My first experience with Woody Allen’s Annie Hall was in the autumn of last year. I wasn’t entirely won over. I had seen bits and pieces of Allen’s oeuvre prior to the 1977 classic, and perhaps my expectations were a bit too high. While delighted and charmed by the romantic tale it was slightly unsatisfying.
We’re now back in autumn, and since last November I’ve seen Annie Hall a total of 10 times – and it has become my favorite film. Interspersed with romanticism, wit, and heartbreak, I’ve yet to witness a motion picture deliver the familiar story of two people falling in and out of love with as much care and affection.
I mention Annie Hall because it’s a prime example of my emotions towards a piece of art evolving over a series of repeated viewings.There haven’t been many occasions when my opinion of a particular film radically altered. However, I write here now knowing that my stance on a certain film has, indeed, changed.
For those unaware, in attending this year’s Toronto International Film Festival I published (to my knowledge) the first negative review of Rian Johnson’s latest endeavor Looper.
That column was met with a flurry of blind rage once linked to Rotten Tomatoes. The comments, which are now at 167 and counting, ranged from grammatically incorrect death threats to incoherent ad-hominem attacks.
The vile messages left by those few individuals who spend far too much time obsessing over the positive critical percentage of a movie didn’t bother me as much as their intolerance for criticism. Although few critics on the infamous website will actually defend their opinions in the comment section (I can’t blame them), I went ahead and spoke out against my indignant detractors.
In response, I wrote I was inclined to see Looper once more because of my unabashed admiration of Johnson’s 2006 modern-noir masterpiece Brick. After the unmitigated hostility towards my review continued with seemingly no conclusion, I started to contemplate the concept of opinions and how film critics seem to authoritatively wield them. One’s opinions, no matter the subject matter, should never be definitive. Especially when it comes to something as dense, enigmatic, and multi-faceted as cinema.

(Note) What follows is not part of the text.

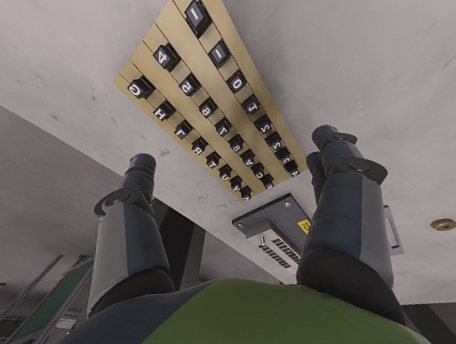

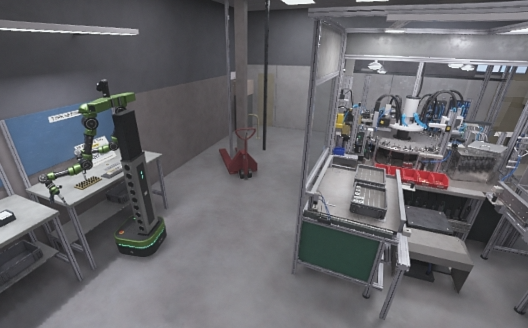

And so last night I re-watched Looper with an open mind, hoping that I’d be satisfied and that my past criticisms would go by the wayside. Much to my surprise, my wish was granted. After two hours of being immersed in the atmospheric dystopian future Johnson had created, my initial opinion that the film failed to emotionally connect vanished. That’s not to say all my past criticisms are now invalid. But what I realized toward the back half of Looper is that I deeply misread some of the ideas and images on the screen.
Rian Johnson’s third directorial effort is not a Sci-fi film, it’s a human one. Yes, the characters operate in a world in which time travel is possible and a miniature Magneto-esque individual rules society. However, younger Joe’s (Joseph Gordon-Levitt) dream of paradise in France, older Joe’s (Bruce Willis) devotion to his lover, and Sara’s (Emily Blunt) commitment to her supernatural child are bound together by palpable emotion.
For every action there is a reaction. Through Looper Johnson perpetuates the philosophy that where we derive from influences who we are and what we’ll become. Even when the film spirals out of control, echoing the rhythms and designs of futuristic masterworks like Blade Runner and Minority Report, Looper always remains both intellectually stimulating and mystifying.
This will not be the last time a piece of filmmaking that will ignite polarizing responses upon repeated viewings. Nor would I want it to be. Film has the unique ability to evolve and devolve — influence and mold what we think and who we are. Some of my favorite films have become my favorite films by virtue of re-watching them. Imagine the vast amount of great works you or I may have missed out on if not for our practice of giving thoughtful films another chance?
For the record, I have no regret for my initial negative review of Looper. I have faith that what I wrote was a honest representation of how I felt towards the film at that moment. Writing about the movies isn’t easy and does not come natural. Being true to yourself should.